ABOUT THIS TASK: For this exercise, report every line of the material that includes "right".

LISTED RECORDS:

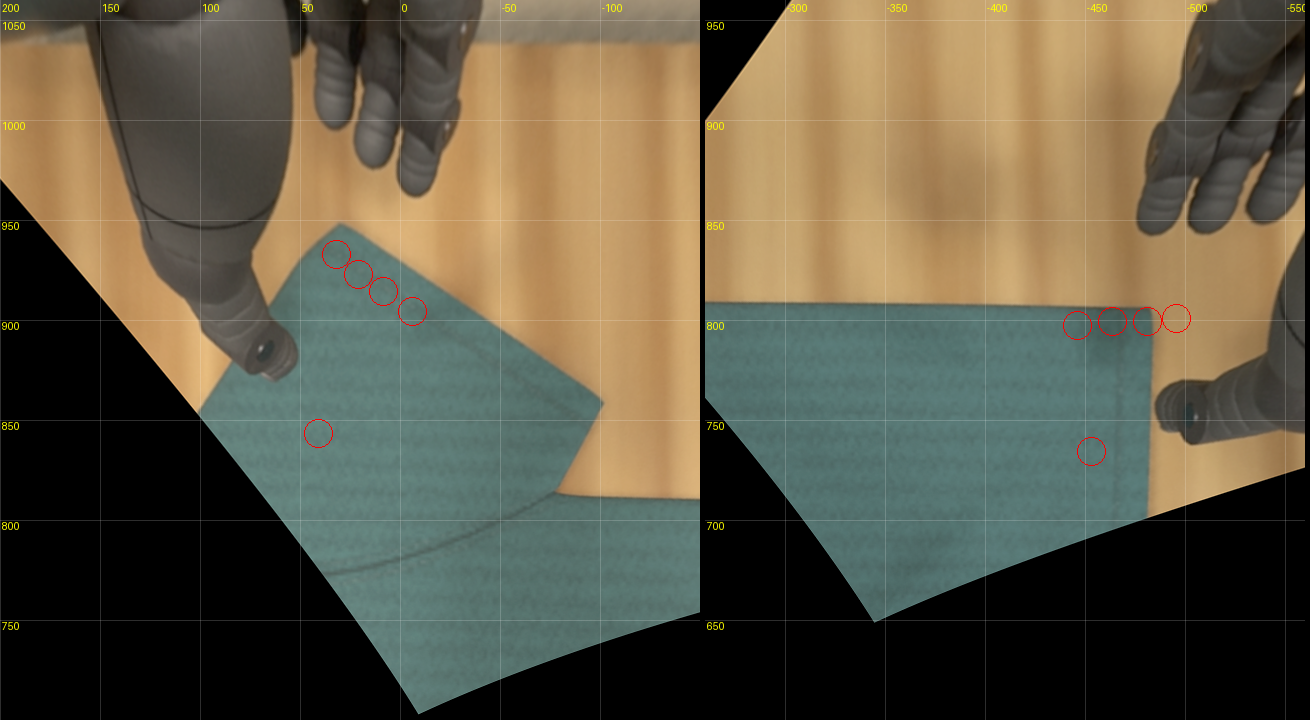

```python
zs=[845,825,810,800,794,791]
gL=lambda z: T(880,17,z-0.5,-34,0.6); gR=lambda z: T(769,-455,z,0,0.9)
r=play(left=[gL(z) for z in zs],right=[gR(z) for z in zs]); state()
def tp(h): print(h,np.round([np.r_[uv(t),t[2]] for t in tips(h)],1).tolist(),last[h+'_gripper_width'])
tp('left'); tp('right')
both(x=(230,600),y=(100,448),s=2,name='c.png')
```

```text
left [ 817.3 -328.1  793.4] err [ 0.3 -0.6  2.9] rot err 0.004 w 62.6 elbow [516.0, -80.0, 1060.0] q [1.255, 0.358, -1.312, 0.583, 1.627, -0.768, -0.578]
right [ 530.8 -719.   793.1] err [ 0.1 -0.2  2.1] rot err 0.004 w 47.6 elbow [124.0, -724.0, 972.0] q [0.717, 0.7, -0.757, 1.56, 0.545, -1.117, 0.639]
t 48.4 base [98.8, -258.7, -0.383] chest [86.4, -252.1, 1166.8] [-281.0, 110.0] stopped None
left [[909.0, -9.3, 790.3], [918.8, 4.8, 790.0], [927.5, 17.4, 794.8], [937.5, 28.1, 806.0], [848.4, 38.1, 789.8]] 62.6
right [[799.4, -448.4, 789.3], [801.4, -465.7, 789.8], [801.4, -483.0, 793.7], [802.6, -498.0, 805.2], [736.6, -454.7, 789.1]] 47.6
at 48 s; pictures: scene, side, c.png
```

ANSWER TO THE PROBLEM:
r=play(left=[gL(z) for z in zs],right=[gR(z) for z in zs]); state()
tp('left'); tp('right')
right [ 530.8 -719.   793.1] err [ 0.1 -0.2  2.1] rot err 0.004 w 47.6 elbow [124.0, -724.0, 972.0] q [0.717, 0.7, -0.757, 1.56, 0.545, -1.117, 0.639]
right [[799.4, -448.4, 789.3], [801.4, -465.7, 789.8], [801.4, -483.0, 793.7], [802.6, -498.0, 805.2], [736.6, -454.7, 789.1]] 47.6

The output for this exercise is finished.